States may still request 1115 waivers, which are research and demonstration waivers that allow states to experiment with coverage. These states must be able to demonstrate that they are “budget neutral” over the life of the demonstration, meaning they cannot be expected to cost the federal government more than it would cost without the waiver.
Legislative Approval of Waivers—CGS § 17b-8
State law requires the DSS commissioner, when submitting an application for a federal waiver for anything more than routine operational issues, to submit the waiver to the Human Services and Appropriations committees before sending it to the federal government. The committees have 30 days to hold a hearing and advise the commissioner of their approval, denial, or modification.
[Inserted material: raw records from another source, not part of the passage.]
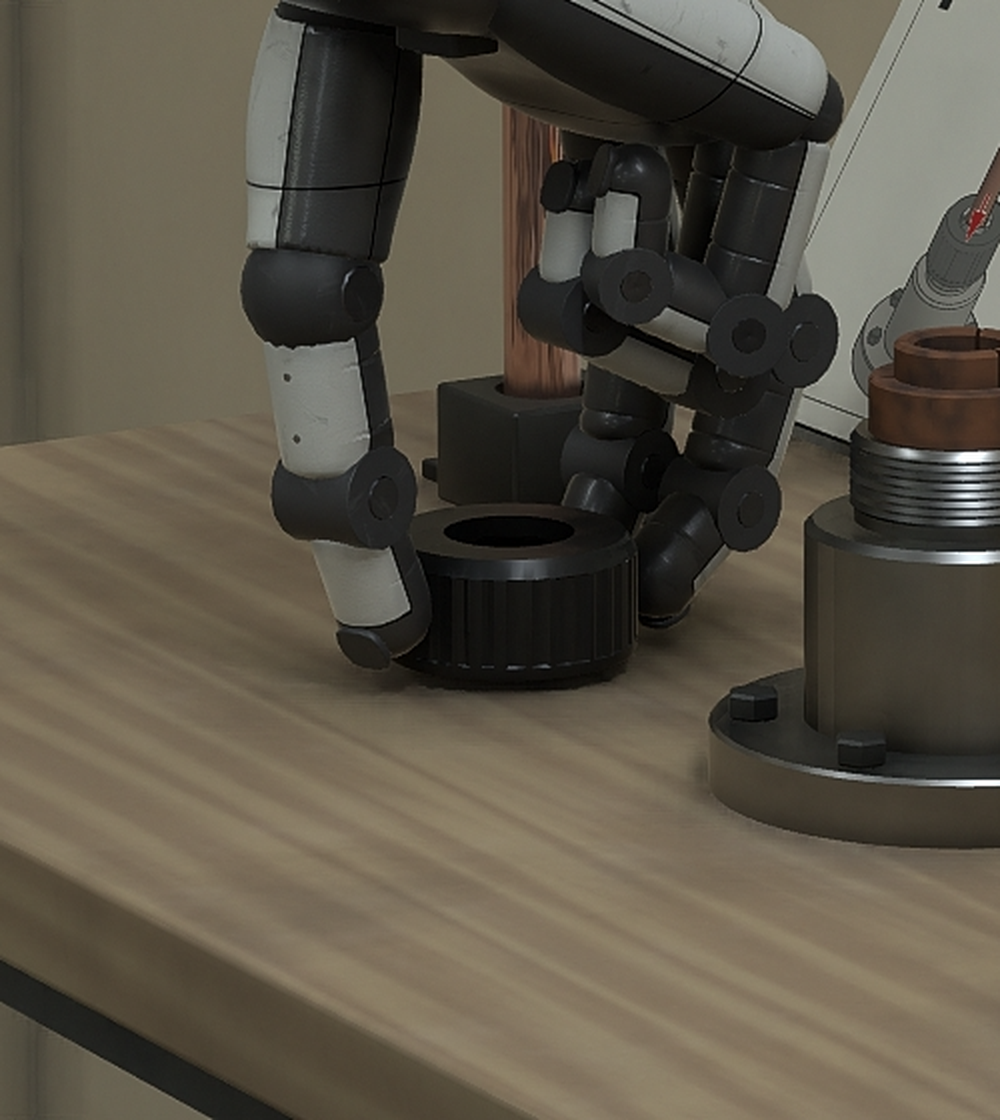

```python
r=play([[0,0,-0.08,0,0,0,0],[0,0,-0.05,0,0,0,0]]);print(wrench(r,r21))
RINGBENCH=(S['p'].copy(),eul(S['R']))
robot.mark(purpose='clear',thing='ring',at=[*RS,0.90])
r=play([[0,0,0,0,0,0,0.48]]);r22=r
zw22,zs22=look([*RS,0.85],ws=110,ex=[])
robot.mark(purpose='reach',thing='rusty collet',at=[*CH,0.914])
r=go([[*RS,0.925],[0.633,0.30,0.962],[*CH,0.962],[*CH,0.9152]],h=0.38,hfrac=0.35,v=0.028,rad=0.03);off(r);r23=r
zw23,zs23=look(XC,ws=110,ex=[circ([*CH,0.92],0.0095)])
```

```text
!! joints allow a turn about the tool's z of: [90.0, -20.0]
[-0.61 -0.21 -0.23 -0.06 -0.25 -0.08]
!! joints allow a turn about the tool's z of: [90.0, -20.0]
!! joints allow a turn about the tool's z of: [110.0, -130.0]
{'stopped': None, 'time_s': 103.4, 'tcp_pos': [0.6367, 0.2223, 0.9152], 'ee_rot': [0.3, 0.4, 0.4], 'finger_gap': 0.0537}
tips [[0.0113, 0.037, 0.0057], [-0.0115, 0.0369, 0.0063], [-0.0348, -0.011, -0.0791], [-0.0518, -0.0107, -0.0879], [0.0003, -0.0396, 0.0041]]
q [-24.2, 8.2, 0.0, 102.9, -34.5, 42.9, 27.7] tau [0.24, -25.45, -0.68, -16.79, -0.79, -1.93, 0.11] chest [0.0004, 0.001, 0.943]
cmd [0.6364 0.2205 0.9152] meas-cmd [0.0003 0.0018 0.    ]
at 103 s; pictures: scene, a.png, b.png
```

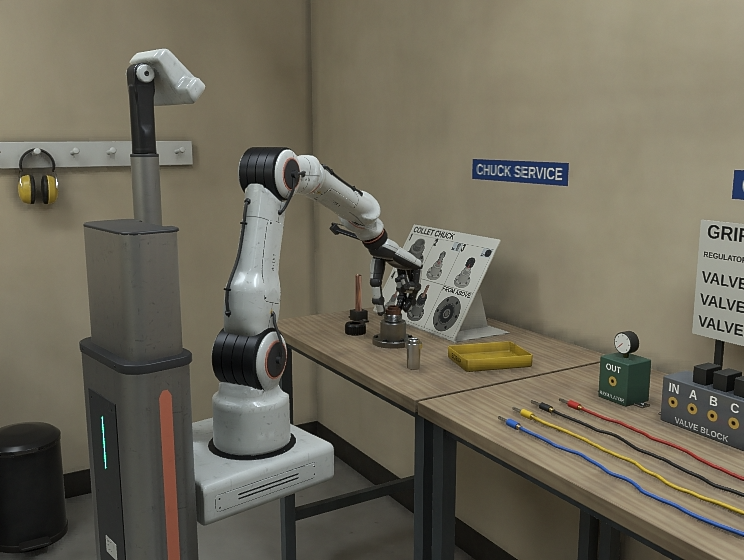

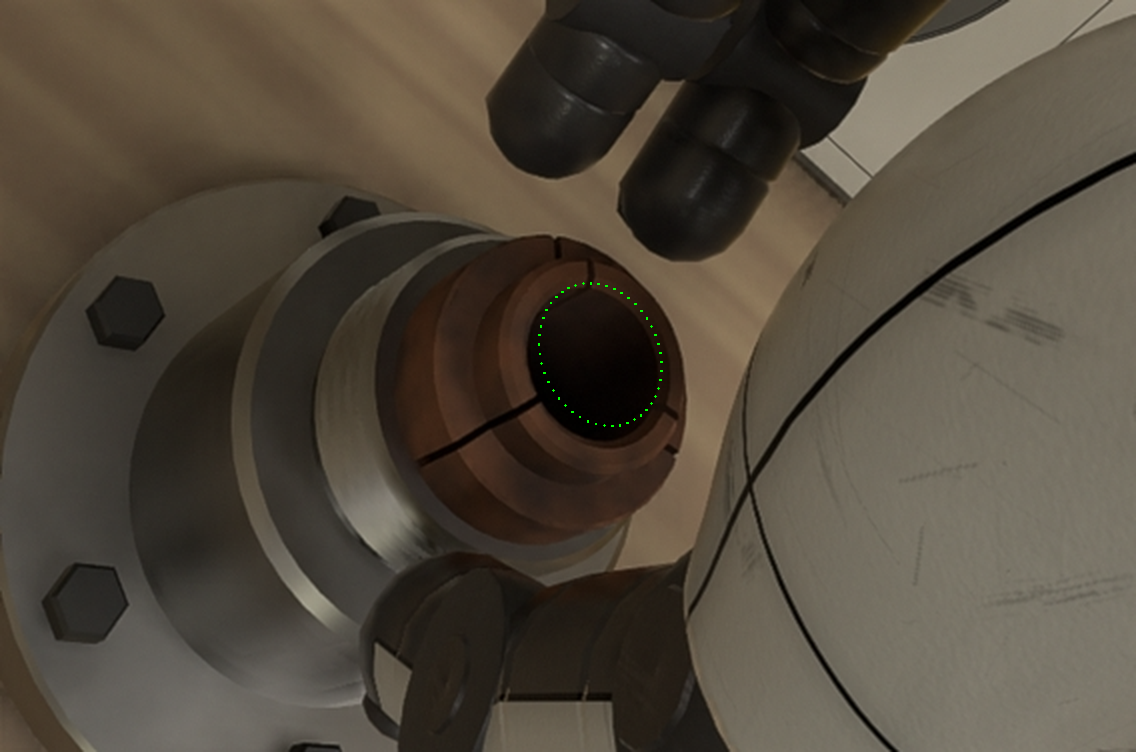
If the committees deny the application, the commissioner may not submit it to the federal government. The law also sets up a process for when the committees do not agree. If the committees do not act within the 30-day period, the application is deemed approved.
Medicaid Coverage for SAGA
In 2003, the legislature directed DSS to seek a Medicaid waiver to cover SAGA medical assistance recipients by March 1, 2004 (PA 03-3, June 30 SS). In 2007, the legislature extended the deadline to January 1, 2008 and extended the waiver to individuals with incomes up to 100% of the FPL (PA 07-185). Currently, SAGA medical assistance is available to individuals with income up to about 55% of the FPL.
Charter Oak Health Plan
Since August 2008, the Charter Oak Health Plan has offered state residents another health insurance option. Individuals must be uninsured for at least six months to qualify, and benefits are provided by managed care organizations with which DSS contracts. The state provides both premium and deductible assistance to individuals whose incomes are under 300% of the FPL.
sSB 988 (File 195) requires DSS to seek a 1115 demonstration waiver for SAGA and Charter Oak by January 1, 2010.